El arte de disculparse

En medio del ruido mediático que ha desatado el patético adiós de ETA, la demanda de perdón de los obispos vascos por sus confesas complicidades con esta ha pasado a hurtadillas. Sin embargo, el asunto resulta altamente significativo, no sólo por el hecho casi inédito que la Iglesia católica pida perdón sino, sobre todo, porque pone de manifiesto su connivencia con el nacionalismo, más allá del normal. Algo que sigue pasando, por ejemplo, en Cataluña.

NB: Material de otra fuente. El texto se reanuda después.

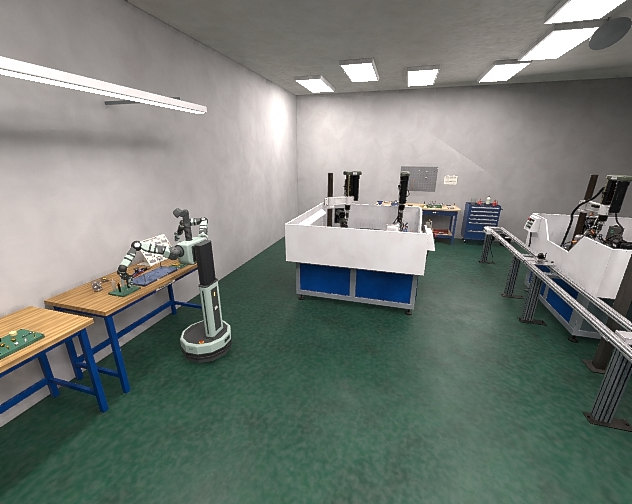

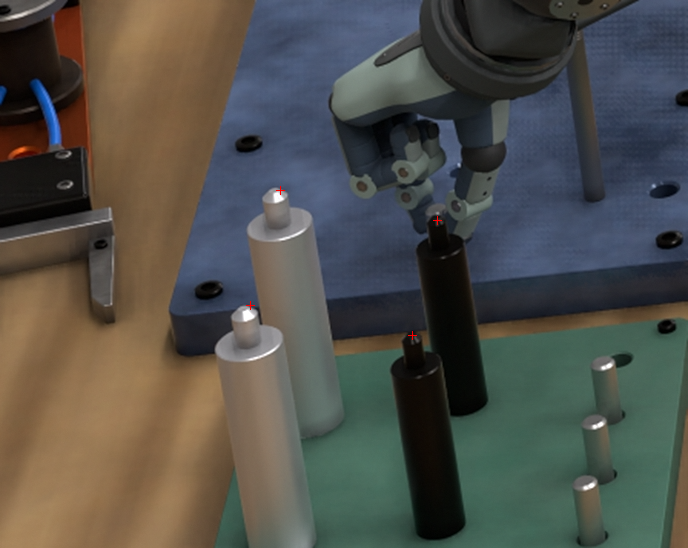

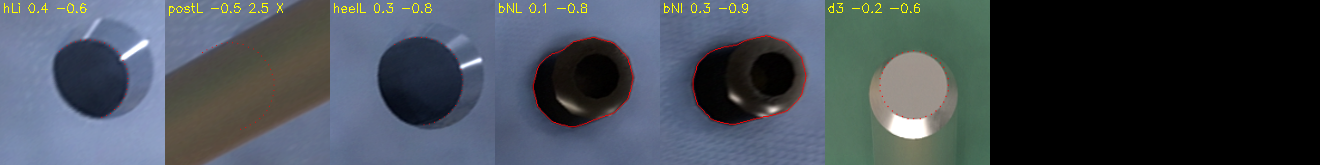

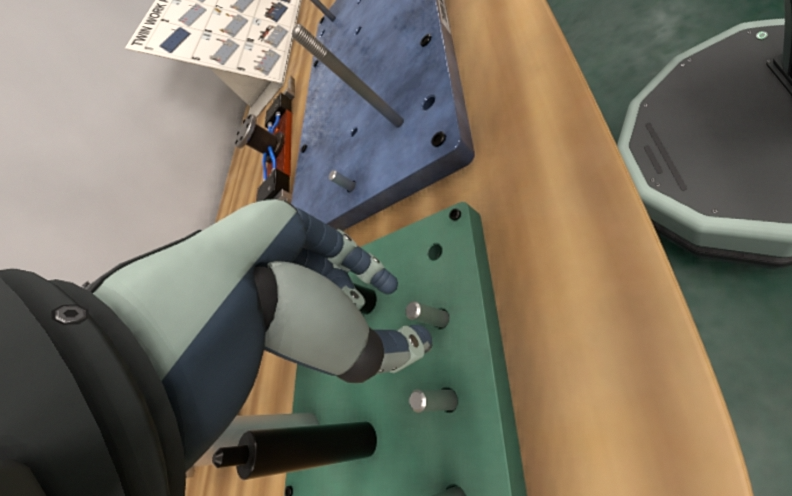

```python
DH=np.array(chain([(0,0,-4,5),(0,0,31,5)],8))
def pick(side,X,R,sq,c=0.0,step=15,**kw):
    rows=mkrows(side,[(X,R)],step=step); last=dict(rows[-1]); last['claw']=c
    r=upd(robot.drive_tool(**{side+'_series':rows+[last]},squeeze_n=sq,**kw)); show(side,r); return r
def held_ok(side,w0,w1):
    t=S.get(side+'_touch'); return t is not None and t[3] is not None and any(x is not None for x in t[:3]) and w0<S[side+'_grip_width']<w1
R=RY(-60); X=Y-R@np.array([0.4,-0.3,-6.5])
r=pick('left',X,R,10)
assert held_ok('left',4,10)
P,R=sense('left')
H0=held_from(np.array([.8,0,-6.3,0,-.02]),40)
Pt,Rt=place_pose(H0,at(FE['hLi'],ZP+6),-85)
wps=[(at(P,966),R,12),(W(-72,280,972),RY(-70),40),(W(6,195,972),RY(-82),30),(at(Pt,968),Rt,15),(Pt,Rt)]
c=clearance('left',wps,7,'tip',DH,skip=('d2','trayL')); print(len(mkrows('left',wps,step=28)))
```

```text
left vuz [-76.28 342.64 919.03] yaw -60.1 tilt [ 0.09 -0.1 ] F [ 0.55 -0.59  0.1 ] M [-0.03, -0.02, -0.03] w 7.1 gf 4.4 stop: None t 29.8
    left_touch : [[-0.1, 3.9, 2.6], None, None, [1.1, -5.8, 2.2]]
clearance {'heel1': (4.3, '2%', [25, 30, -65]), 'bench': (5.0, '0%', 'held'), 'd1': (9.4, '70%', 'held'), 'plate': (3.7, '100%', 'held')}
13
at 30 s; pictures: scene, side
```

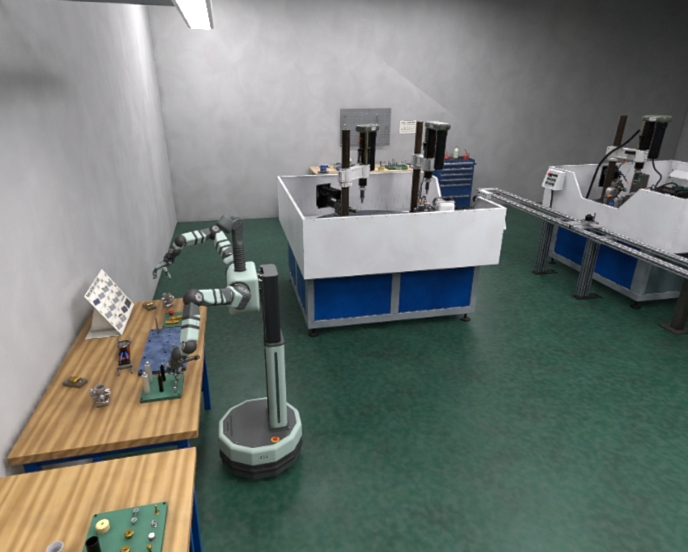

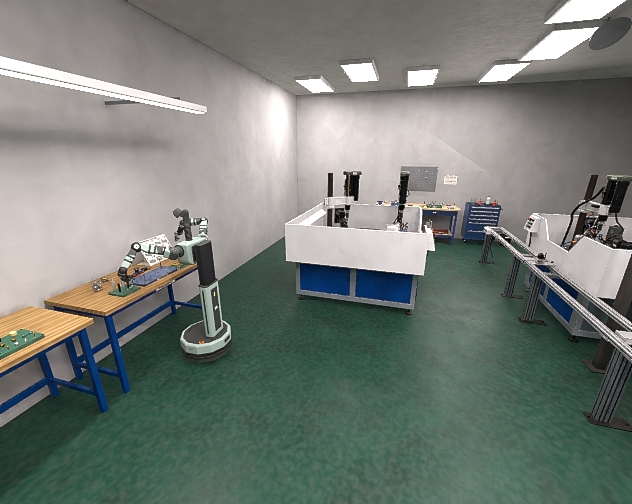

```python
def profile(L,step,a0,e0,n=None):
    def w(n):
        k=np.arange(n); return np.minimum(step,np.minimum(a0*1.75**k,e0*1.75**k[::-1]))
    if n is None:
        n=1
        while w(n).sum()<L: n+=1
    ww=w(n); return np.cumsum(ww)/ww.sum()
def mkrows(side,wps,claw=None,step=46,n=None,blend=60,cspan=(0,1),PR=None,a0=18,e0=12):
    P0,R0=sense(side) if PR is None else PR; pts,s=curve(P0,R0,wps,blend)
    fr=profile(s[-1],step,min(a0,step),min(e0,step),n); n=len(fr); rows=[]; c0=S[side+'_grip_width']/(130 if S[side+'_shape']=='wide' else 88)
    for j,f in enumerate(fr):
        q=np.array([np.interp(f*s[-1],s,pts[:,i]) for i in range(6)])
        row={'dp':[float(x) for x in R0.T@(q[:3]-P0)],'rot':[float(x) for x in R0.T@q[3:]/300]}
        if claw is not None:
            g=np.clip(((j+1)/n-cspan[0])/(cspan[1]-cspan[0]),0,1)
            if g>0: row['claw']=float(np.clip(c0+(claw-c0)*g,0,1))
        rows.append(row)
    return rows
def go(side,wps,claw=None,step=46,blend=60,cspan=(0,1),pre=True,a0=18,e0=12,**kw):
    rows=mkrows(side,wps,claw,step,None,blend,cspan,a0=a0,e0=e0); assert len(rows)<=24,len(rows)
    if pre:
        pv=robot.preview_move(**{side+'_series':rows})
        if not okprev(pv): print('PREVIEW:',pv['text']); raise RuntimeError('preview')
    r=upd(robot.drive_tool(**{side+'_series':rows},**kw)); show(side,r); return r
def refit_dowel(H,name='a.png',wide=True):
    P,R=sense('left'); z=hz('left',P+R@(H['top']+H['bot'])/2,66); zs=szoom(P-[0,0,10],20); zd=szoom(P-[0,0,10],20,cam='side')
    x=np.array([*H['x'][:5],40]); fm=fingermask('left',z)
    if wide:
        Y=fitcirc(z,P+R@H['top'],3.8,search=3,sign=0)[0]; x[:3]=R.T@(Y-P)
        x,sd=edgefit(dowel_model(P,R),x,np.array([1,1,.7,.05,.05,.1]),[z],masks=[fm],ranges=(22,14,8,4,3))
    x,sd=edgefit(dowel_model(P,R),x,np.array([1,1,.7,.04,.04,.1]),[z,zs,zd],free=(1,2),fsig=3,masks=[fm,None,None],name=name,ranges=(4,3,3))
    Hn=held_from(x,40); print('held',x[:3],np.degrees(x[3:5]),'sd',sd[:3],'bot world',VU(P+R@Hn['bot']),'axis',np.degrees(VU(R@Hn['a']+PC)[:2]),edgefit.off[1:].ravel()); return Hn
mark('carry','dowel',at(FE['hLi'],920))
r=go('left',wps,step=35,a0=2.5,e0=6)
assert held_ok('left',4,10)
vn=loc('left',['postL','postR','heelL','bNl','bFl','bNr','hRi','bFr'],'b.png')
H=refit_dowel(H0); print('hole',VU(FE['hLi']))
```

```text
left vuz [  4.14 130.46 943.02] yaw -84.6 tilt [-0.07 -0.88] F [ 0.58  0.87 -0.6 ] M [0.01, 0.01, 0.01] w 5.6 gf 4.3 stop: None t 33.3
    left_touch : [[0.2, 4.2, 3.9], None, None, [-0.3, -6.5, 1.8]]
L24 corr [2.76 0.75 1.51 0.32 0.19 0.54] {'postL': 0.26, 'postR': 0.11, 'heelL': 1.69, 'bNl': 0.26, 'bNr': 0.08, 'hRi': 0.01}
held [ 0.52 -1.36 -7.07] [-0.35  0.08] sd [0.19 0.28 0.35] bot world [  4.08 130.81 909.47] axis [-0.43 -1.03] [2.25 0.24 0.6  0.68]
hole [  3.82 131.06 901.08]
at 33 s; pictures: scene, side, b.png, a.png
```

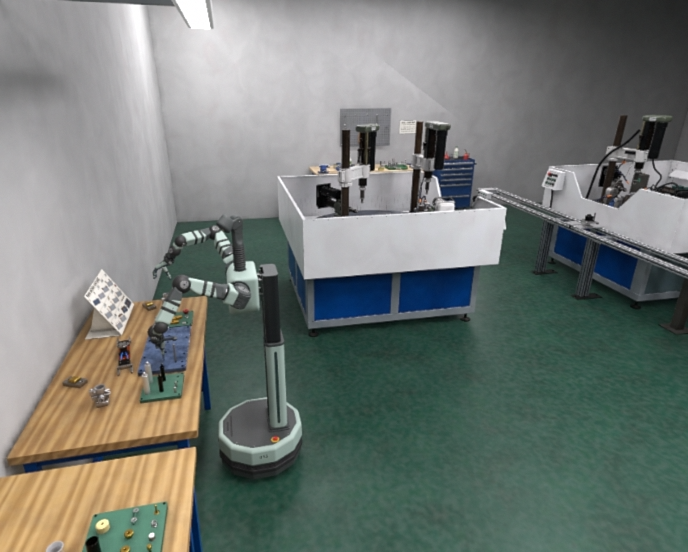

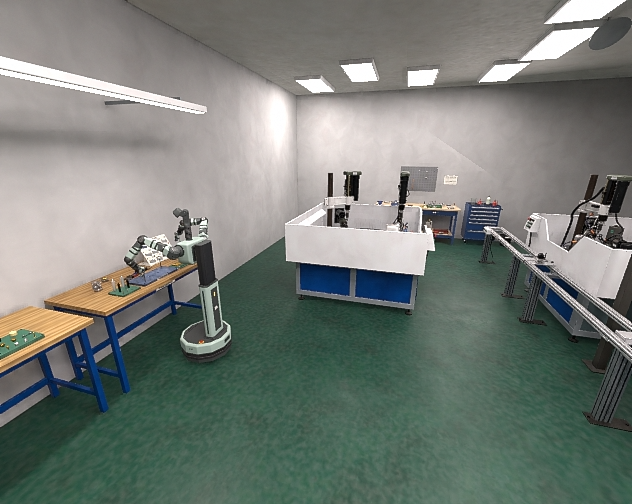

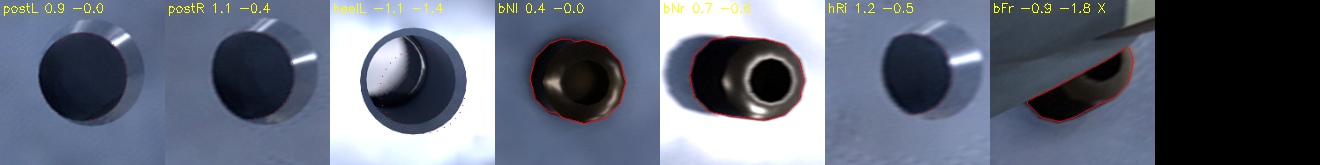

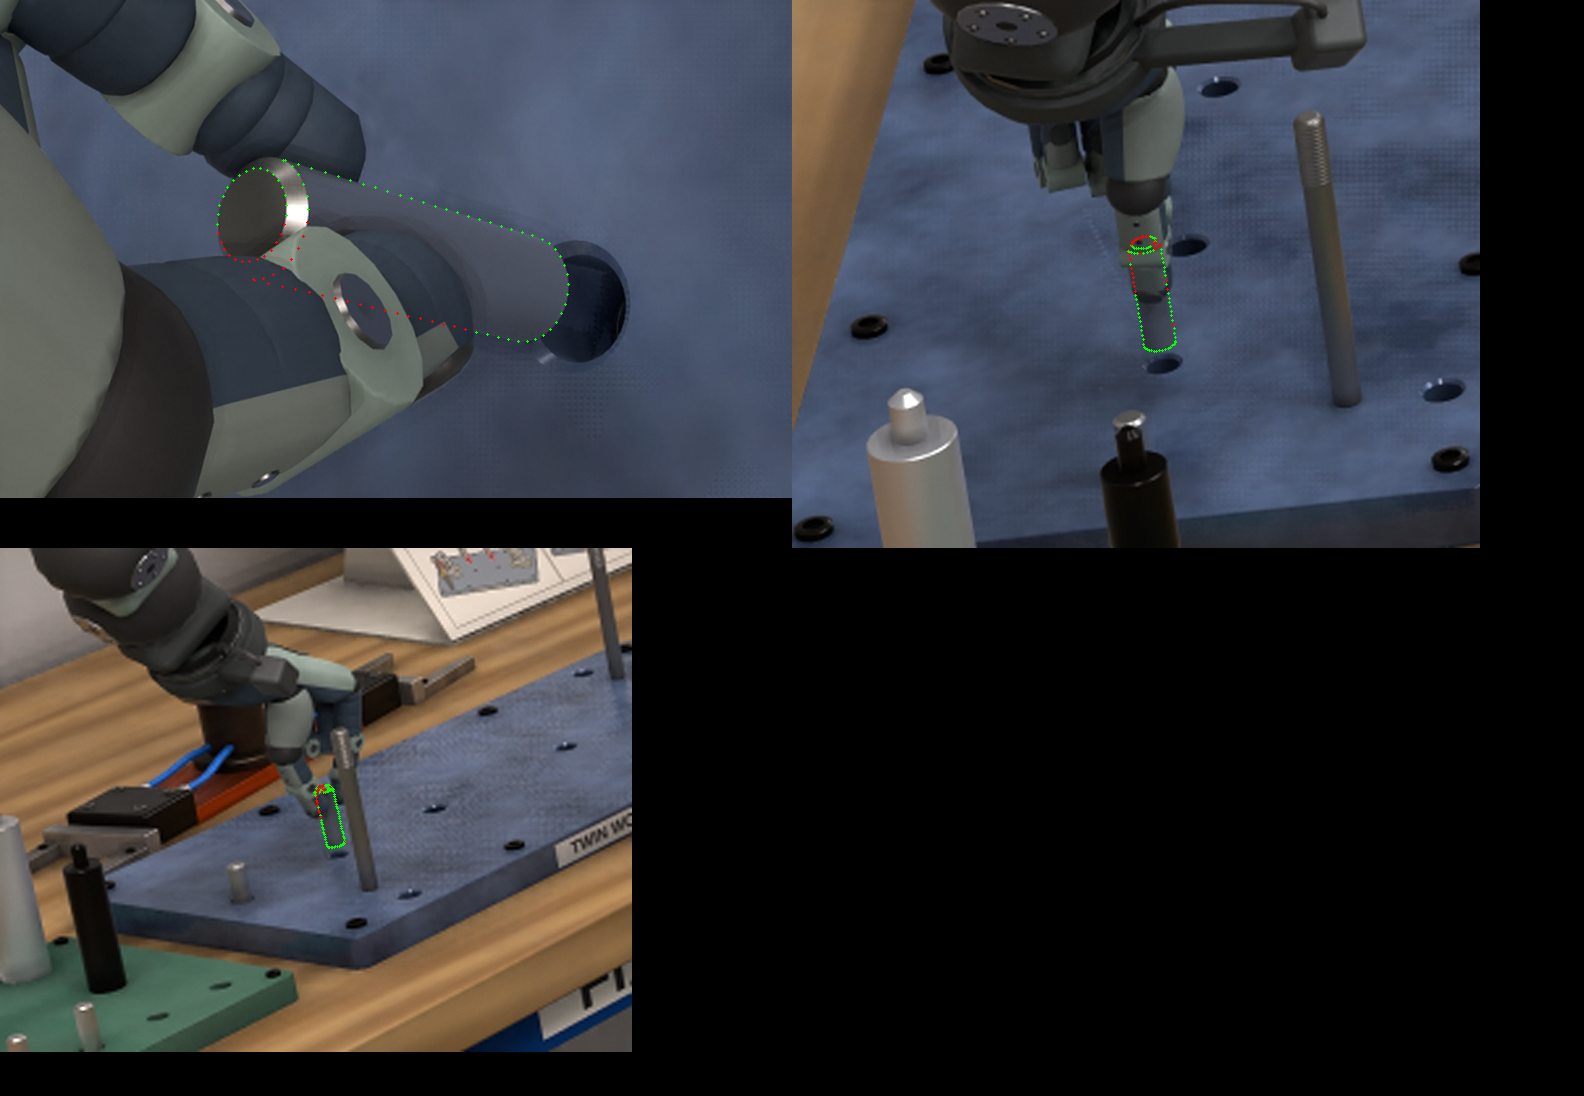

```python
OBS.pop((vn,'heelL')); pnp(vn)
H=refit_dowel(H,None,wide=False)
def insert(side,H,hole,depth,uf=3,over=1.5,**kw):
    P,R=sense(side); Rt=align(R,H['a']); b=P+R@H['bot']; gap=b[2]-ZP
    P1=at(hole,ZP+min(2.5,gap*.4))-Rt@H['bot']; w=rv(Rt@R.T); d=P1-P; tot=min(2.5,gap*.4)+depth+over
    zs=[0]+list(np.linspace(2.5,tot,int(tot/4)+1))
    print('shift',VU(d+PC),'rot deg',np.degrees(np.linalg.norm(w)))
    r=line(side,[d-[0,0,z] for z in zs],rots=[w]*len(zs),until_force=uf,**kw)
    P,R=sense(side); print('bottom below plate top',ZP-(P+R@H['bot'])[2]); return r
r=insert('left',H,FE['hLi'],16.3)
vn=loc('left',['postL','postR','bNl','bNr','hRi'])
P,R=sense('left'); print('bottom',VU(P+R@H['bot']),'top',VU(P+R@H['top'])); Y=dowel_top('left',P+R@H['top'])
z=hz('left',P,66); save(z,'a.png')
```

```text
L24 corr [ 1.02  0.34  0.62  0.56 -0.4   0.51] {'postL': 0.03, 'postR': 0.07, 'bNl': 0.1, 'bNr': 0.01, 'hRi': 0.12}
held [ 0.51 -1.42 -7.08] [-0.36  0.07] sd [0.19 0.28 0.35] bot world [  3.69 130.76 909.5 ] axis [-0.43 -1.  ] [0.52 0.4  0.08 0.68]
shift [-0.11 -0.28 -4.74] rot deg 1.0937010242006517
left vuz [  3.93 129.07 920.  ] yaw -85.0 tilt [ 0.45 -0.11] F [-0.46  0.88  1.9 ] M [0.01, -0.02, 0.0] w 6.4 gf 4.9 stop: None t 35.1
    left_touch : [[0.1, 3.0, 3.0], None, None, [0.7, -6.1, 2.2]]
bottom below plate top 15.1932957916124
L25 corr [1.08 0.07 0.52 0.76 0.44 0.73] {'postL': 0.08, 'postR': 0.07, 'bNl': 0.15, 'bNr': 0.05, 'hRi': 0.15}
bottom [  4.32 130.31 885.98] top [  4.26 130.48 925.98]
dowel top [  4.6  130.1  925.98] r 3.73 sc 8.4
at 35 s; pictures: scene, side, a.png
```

Es sabida la querencia del catolicismo por la política y es casi un tópico su imbricación con los nacionalismos. Polonia, por ejemplo, no se entiende sin el monasterio de la Virgen Negra de Cz?stochowa (como la de Montserrat, por cierto), la más venerada reliquia del país y uno de sus símbolos nacionales. Patria del «papa del milenio», Joan Pau II, Polonia sigue considerándose un baluarte contra la secularización de Occidente y la «propagación» del Islam. Sin cortarse un pelo, el gobierno ultraderechista del PISO aumenta las subvenciones estatales a la Iglesia, promueve la educación religiosa, prohíbe la píldora del día después, etc. El jesuita progresista Stanislaw Obirek resume claramente este panorama cuando afirma que «la situación política que tenemos hoy en Polonia se debe de al servilismo de todos los partidos políticos hacia la Iglesia«.

El catolicismo en Irlanda es, aun así, todo un ejemplo de contuberni entre religión y patria. Símbolos nacionales como el trébol, la cruz céltica o la Fiesta de Santo Patricio son típicamente católicos. Después de una prohibición de 60 años, hasta el 1995 no fue legalizado el divorcio en Irlanda y ahora se ha votado sobre el aborto. Cuando los nacionalistas irlandeses, en llena primera guerra mundial, estrenaron su bandera tricolor y proclamaron la República, lo hicieron en «nombre de Dios».

En España, no vamos en todo esto muy atrás. El protagonismo adquirido por la Iglesia católica en la Guerra de Independencia (era entonces la única institución con cobertura llena en todo el territorio) fue el combustible que hizo quemar las posteriores guerras carlistas. La relación indisoluble entre la divinidad y el poder político se concretó entonces en aquello de «Dios, Patria y Rey», que desembocó en la infamia del nacional-catolicismo franquista. Mientras tanto, los catolicismos periféricos del País Vasco y Cataluña se las apañaban con sus respectivos nacionalismos, hasta límites estrambòtics. «Nosotros para Euskadi y Euskadi para Dios», proclamó Sabino Arana. Torras y Bages dijo que «Cataluña y la Iglesia son dos cosas en el pasado de nuestra tierra que es imposible separar«.

Así las cosas, poco tiene nada de extraño que fueran los clérigos, sin tapujos, directamente, quienes organizaran las partidas armadas carlistas y, un siglo después, apoyaran a ETA. No sólo moral, esclar, sino logístico, económico y social. Eso sí, con discreción. Cómo se corresponde con su inmensa experiencia adquirida a lo largo de sus 2000 años de historia. Y ahora, cuatro horas después de que ETA anunciara su misa de salida, se descuelgan los obispos pidiendo perdón por sus «complicidades», sin especificar qué fueron, sin advertir sobre los males que implicó su jugada y sin decir qué harán para curar las heridas.

Y en Cataluña, con sus peculiaridades, se repite la película. «Movidos por los valores evangélicos y humanísticos» y «empujados por el amor sincero en el pueblo que queremos servir», 300 curas y frailes catalanes llamaban a votar el 1-O. «El derecho a decidir de los pueblos está por encima de la unidad de España», ha dicho el obispo de Solsona, Xavier Novel. Junto a él, Joan-Enric Vives, arzobispo de la Seu d’Urgell y copríncep de Andorra, el arzobispo de Tarragona y el obispo de Girona, Francesc Pardo, se han pronunciado en términos similares. Pandilla a la cual se suele sumar la exbisbe auxiliar de Barcelona, Sebastià Taltavull. Decenas de banderas en los campanarios de las iglesias, proclamas nacionalistas desde el santa sanctorum de Montserrat y la tarea de la trama de órdenes religiosas y entidades variopintes entre la «buena gente» rubrican la relación entre religión y nacionalismo en Cataluña. Un gran argumento por, cuando haga falta, ejercer el arte de disculparse, tan propio de la hipocresía católica.